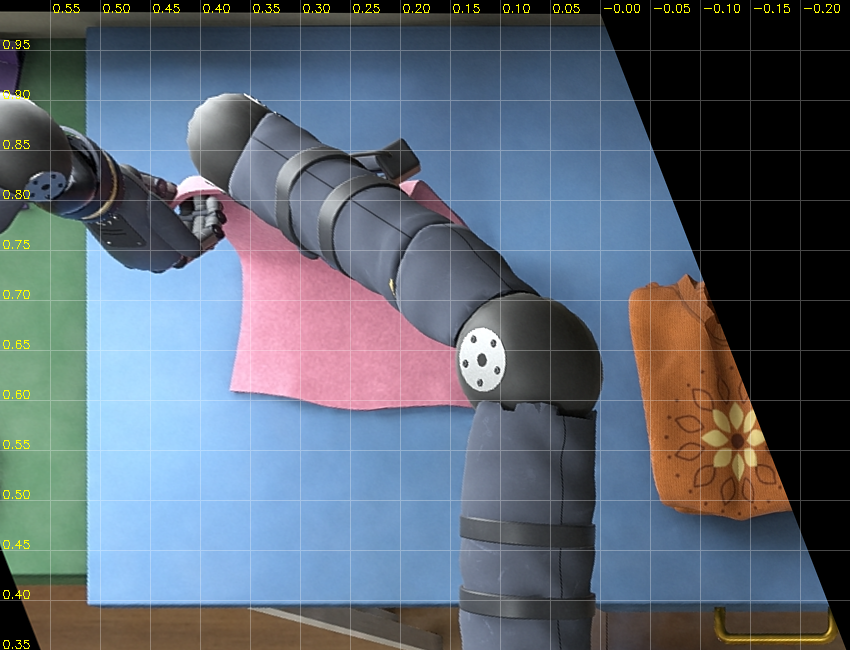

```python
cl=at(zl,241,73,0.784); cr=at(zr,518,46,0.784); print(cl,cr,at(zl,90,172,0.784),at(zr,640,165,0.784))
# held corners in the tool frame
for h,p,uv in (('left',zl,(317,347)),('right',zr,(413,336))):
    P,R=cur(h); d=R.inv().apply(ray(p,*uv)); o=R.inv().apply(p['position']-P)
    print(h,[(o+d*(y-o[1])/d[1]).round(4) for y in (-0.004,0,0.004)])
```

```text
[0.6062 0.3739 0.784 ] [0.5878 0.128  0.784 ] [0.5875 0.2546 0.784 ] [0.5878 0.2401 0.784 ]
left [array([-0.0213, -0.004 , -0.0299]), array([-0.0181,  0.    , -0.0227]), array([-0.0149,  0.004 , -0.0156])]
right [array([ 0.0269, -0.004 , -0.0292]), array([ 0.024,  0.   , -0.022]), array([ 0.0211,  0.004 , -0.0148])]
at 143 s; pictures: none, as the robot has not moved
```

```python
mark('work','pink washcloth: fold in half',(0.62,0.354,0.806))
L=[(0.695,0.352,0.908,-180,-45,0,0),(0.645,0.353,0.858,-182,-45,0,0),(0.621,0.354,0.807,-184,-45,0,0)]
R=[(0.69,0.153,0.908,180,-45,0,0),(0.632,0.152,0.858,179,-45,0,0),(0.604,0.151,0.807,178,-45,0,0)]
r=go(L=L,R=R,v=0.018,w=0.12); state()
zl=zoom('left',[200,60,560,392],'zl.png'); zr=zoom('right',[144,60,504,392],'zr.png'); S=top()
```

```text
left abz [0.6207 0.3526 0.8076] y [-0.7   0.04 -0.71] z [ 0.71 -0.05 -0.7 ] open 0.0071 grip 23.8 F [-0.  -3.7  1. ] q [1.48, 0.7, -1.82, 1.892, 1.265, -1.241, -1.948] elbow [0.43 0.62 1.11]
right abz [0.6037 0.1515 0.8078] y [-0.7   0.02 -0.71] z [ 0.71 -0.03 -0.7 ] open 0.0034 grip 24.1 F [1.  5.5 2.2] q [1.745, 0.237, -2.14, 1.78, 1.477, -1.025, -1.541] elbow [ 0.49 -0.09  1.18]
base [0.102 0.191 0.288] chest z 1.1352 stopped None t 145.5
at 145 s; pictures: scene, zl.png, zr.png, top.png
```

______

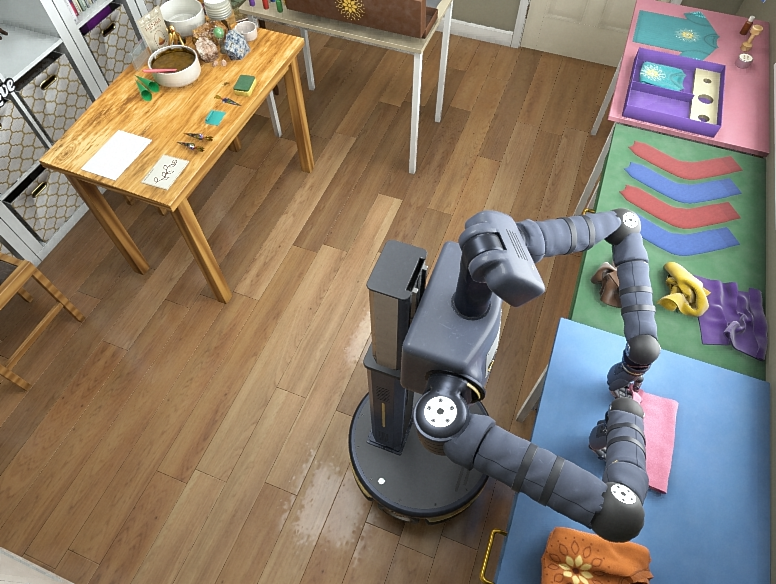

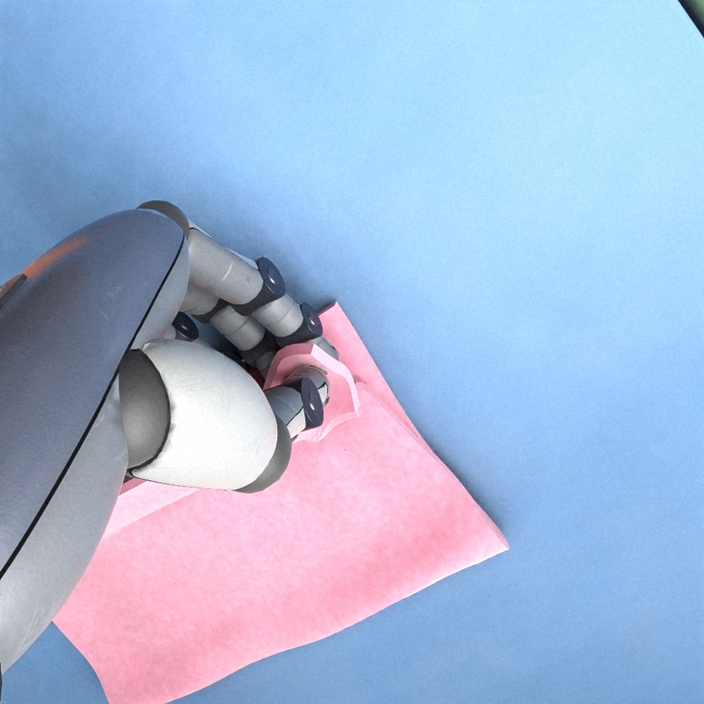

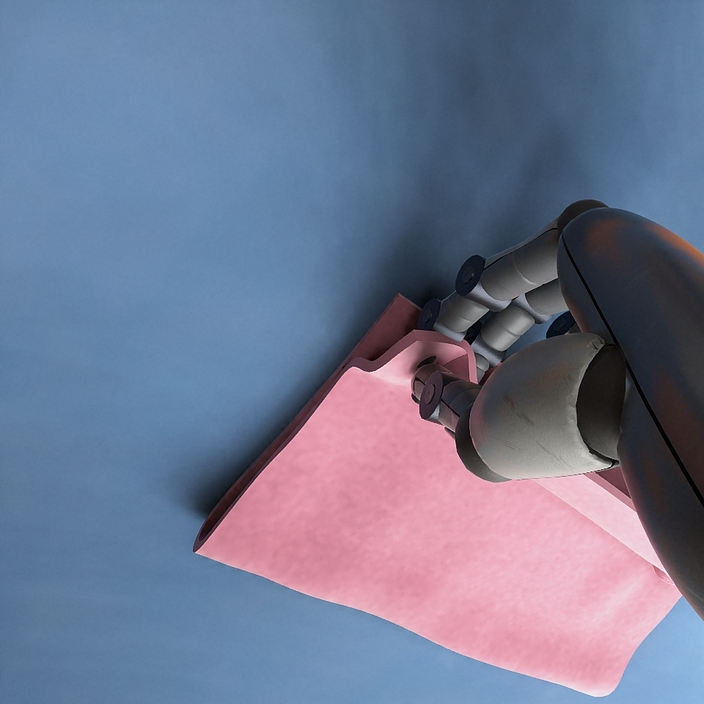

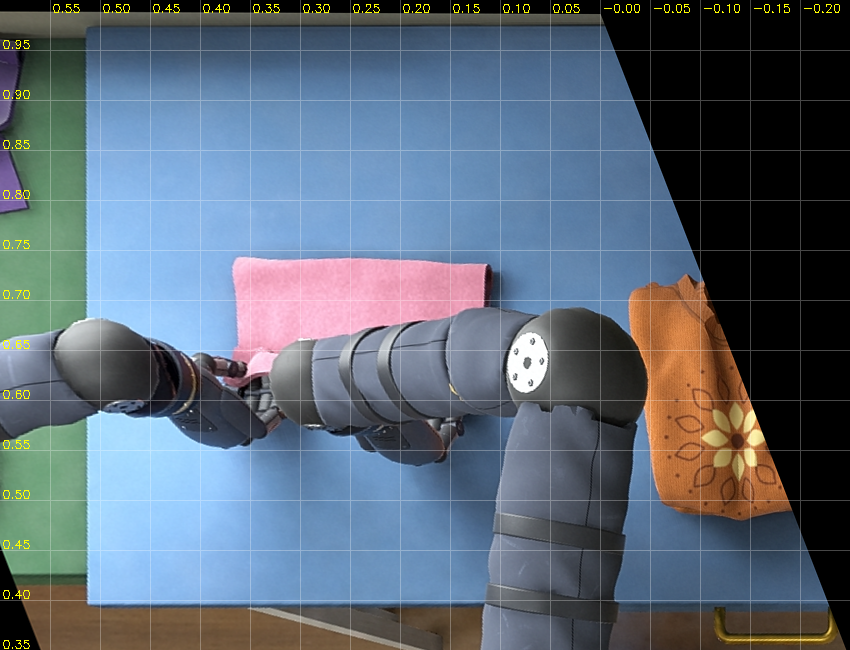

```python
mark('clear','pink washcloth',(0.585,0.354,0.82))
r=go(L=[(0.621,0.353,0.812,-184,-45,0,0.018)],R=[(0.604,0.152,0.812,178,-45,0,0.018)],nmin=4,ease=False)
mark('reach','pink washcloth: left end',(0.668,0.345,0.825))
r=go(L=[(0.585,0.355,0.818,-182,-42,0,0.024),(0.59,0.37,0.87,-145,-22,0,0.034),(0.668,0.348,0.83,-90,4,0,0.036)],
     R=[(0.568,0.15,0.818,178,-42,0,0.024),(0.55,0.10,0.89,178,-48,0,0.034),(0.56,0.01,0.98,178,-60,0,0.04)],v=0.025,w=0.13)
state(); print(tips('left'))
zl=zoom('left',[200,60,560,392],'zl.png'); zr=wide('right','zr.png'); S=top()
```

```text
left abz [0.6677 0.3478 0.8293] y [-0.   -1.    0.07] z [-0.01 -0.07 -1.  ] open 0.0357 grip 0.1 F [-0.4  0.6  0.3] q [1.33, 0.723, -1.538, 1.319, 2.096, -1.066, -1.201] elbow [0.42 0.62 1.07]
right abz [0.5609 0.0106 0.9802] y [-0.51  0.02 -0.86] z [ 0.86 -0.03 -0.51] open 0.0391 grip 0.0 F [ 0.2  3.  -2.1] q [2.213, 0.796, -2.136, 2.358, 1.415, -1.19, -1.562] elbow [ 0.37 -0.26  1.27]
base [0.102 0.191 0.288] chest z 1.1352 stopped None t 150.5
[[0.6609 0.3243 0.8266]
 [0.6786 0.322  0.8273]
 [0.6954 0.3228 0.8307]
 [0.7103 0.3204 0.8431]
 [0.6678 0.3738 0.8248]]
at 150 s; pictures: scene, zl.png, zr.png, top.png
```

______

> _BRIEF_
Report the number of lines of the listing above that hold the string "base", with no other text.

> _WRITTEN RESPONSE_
2